The authors would like to extend our gratitude to Assoc. Prof. Dr. Shiva Chandra Dhakal and Mr. Bishnu Kumar Bishwakarma for their valuable comments and feedback during the Master’s thesis submission by Mr. Sagar Ghimire in Agriculture and Forestry University, Chitwan, Nepal, from which the major results of the manuscript were extracted. We are grateful to the respondent farmers, enumerators, and stakeholders of the study area, without whom this study would not have been possible. Errors, if any, are entirely our own.

Disclosure statement

The authors declare no competing interests.
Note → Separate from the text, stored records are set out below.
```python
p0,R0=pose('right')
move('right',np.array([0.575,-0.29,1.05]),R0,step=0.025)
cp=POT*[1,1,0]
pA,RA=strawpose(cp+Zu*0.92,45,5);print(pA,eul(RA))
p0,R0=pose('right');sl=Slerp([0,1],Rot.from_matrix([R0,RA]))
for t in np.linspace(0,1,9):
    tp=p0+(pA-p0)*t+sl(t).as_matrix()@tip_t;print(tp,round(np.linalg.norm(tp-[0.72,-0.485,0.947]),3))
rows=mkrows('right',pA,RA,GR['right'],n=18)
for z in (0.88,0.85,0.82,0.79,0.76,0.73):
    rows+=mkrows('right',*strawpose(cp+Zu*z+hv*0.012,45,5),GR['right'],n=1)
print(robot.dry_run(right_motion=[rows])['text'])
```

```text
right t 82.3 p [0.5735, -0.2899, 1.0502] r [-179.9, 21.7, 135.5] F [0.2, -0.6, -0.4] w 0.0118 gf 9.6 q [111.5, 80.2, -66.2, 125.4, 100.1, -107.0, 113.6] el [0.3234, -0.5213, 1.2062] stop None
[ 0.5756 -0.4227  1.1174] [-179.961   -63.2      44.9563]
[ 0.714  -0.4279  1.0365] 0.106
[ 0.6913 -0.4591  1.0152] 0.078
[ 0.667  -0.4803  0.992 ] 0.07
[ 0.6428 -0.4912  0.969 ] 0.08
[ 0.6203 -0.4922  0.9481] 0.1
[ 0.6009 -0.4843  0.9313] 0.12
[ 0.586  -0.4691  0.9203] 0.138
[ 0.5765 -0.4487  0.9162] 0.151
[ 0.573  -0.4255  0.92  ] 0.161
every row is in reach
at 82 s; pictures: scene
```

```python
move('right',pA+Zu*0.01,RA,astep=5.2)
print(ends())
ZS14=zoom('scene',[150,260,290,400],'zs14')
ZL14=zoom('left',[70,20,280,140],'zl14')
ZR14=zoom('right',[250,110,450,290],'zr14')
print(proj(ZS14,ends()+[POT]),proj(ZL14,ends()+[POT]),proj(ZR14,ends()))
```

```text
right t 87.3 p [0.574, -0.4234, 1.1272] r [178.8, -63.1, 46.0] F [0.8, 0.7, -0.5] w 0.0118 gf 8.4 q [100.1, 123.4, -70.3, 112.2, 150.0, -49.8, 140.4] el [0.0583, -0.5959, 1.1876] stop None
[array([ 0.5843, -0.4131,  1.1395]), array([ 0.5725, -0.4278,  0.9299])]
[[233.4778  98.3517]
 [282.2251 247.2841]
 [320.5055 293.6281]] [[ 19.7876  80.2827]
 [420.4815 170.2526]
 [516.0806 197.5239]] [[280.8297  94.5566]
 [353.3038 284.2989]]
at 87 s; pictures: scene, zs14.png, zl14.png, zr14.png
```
Data availability statement

Data that support the findings of the study are available from the corresponding author, (Kattel, R. R.), upon reasonable request.

Additional information

Funding

This research was funded by the Directorate of Research and Extension of Agriculture and Forestry University, Chitwan, Nepal in collaboration with the Nepal Agriculture Services Development Programme.

Notes on contributors

Sagar Ghimire

Sagar Ghimire serves as an agriculture extension officer at the Ministry of Agriculture and Land Management in the Gandaki Province, Nepal. He holds a Master’s Degree in Agricultural Economics from Agriculture and Forestry University, Rampur, Chitwan, Nepal. He is currently dedicated to advancing his academic pursuits through a Doctoral Course in Agriculture Sciences with a major in Agricultural Economics at the University of Tsukuba in Ibaraki, Japan, supported by the Japanese Government (MONBUKAGAKUSHO: MEXT) Scholarship since 2023. His research interests include production economics, food security, agricultural transformation, and rural development.

Rishi Ram Kattel

Rishi Ram Kattel is an academic with extensive practical and field experience in the agricultural sector in Nepal. He is an Associate Professor at the Department of Agricultural Economics and Agribusiness Management and also serves as Director of the Directorate of Research and Extension in Agriculture and Forestry University, Rampur, Chitwan, Nepal. He has expertise in data analysis, econometric modeling, and value chain analysis. His research interests include global value chain analysis, agribusiness management, and agricultural economics.

Notes

1 Ethnicity composition in the study area was Brahmin, Chhetri, Janajati and Dalits. Brahmin and Chhetri are so called upper caste, Janajati are the indigenous ethnic groups and Dalits are the underprivileged ethnic groups in Nepal.

2 Livestock holding is measured in terms of Livestock Standard Unit (LSU) based on cattle equivalent using following equation (Kattel & Upadhyay, 2018).

1 cattle/cow= 0.66 buffalo = 10 goat/lamb = 4 pig = 143 chickens/ducks

3 Kattha is unit of area of land which is equivalent to 338.63 square meters.